The biggest struggle in life at the moment is keeping quiet in the school staff rooms. Every day I have to watch children being beaten, as young as 4 or 5 years old, for terrible crimes such as sending a note in class, or getting a maths problem wrong. I may know very little about child psychology,. but it seems to me that if a child is shown why they have done wrong, and shown the choices they have, then surely they will learn the right and wrong choices. Children here live in fear of all teachers, and follow instructions blindly and it really makes me sad. I was a very awkward child for my teachers, because my family always taught me to follow my judgement and beliefs, and so I often refused to do things that seemed pointless or immoral to my young self, but I now completly trust my judgement, and learnt when young to follow what i believe and not what i am told.

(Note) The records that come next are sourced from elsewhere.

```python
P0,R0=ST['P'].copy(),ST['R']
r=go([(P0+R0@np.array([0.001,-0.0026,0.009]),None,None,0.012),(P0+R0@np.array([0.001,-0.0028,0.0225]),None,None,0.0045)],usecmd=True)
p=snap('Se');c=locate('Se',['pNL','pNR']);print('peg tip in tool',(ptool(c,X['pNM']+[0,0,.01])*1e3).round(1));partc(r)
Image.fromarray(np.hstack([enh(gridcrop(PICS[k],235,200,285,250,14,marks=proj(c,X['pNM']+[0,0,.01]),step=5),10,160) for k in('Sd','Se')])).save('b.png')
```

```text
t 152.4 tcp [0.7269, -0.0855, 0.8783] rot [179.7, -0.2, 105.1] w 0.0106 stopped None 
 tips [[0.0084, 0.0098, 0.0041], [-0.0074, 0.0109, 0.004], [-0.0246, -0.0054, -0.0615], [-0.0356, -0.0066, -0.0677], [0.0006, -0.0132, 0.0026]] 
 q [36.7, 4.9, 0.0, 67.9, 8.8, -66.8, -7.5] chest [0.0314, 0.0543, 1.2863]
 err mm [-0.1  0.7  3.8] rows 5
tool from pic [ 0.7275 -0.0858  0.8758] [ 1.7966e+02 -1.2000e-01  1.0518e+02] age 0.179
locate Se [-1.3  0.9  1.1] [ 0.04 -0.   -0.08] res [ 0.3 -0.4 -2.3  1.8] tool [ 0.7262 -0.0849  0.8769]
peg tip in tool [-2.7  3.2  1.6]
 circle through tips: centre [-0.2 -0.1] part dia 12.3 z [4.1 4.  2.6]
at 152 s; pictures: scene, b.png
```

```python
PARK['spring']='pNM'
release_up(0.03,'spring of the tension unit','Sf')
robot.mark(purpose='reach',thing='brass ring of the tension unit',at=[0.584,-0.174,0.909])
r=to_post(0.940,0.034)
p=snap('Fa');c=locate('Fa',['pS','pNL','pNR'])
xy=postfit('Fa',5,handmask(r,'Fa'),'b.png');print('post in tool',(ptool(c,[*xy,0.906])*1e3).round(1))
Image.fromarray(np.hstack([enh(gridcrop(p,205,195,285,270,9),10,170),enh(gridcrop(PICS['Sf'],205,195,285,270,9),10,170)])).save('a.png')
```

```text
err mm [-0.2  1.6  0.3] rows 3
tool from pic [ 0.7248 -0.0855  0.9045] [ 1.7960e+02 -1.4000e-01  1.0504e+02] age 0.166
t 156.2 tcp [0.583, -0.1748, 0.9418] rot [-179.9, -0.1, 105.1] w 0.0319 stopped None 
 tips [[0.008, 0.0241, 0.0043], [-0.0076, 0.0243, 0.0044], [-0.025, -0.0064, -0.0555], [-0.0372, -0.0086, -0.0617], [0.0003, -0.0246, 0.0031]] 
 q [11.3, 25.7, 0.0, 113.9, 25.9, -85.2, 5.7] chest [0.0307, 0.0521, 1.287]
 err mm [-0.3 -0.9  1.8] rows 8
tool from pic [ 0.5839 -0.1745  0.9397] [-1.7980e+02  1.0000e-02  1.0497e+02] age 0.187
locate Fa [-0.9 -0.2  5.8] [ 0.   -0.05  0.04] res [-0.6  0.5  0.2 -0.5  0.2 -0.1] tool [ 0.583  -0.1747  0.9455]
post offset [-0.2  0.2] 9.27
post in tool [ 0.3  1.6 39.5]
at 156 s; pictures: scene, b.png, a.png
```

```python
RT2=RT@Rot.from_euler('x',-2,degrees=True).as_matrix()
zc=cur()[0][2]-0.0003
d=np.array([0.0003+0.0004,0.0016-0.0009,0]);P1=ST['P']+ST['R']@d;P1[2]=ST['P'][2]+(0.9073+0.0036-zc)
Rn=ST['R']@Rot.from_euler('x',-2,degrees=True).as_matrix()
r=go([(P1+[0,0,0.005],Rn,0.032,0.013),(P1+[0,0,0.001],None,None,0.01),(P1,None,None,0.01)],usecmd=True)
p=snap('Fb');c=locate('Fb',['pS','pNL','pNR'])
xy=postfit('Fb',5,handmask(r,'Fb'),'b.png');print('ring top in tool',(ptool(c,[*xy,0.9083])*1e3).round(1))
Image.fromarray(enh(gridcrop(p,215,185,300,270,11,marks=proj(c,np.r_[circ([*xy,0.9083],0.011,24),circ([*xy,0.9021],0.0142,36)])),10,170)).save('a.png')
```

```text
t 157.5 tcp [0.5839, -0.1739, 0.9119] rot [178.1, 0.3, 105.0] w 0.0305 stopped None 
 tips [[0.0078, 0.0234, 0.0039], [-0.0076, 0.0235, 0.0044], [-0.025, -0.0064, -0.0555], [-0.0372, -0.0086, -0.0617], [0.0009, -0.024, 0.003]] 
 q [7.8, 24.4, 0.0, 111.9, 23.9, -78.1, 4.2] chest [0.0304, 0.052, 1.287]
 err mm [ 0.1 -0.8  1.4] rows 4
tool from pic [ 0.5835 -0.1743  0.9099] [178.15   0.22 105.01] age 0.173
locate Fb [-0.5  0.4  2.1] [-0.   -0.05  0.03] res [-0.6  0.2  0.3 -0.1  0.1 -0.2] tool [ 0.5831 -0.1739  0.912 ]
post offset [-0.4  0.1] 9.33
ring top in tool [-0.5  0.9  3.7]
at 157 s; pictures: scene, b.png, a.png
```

Its something i think a lot about, a hope I have influence in a small way either now or later in my life.

 Over the months i have ajusted to a slow pace, and doing only one thing a day, but village is something else when it comes to time. there is the complete opposites of the schools being run like military  camps, and children making sure they are on time to avoid a beating. and the community, where people take it as normal to turn up 2 hrs or 2 days late, therefore me and happy are always early for the community meetings, but late for school.

We have 2 weeks left before we have 1 week holiday, in which my mum is visiting, and i am apparently going to meet the infamous Bannana Zoro in dar es salam (hes a big star here, who lives down the same street as 1 of my students) after that we return for the final two months of placement.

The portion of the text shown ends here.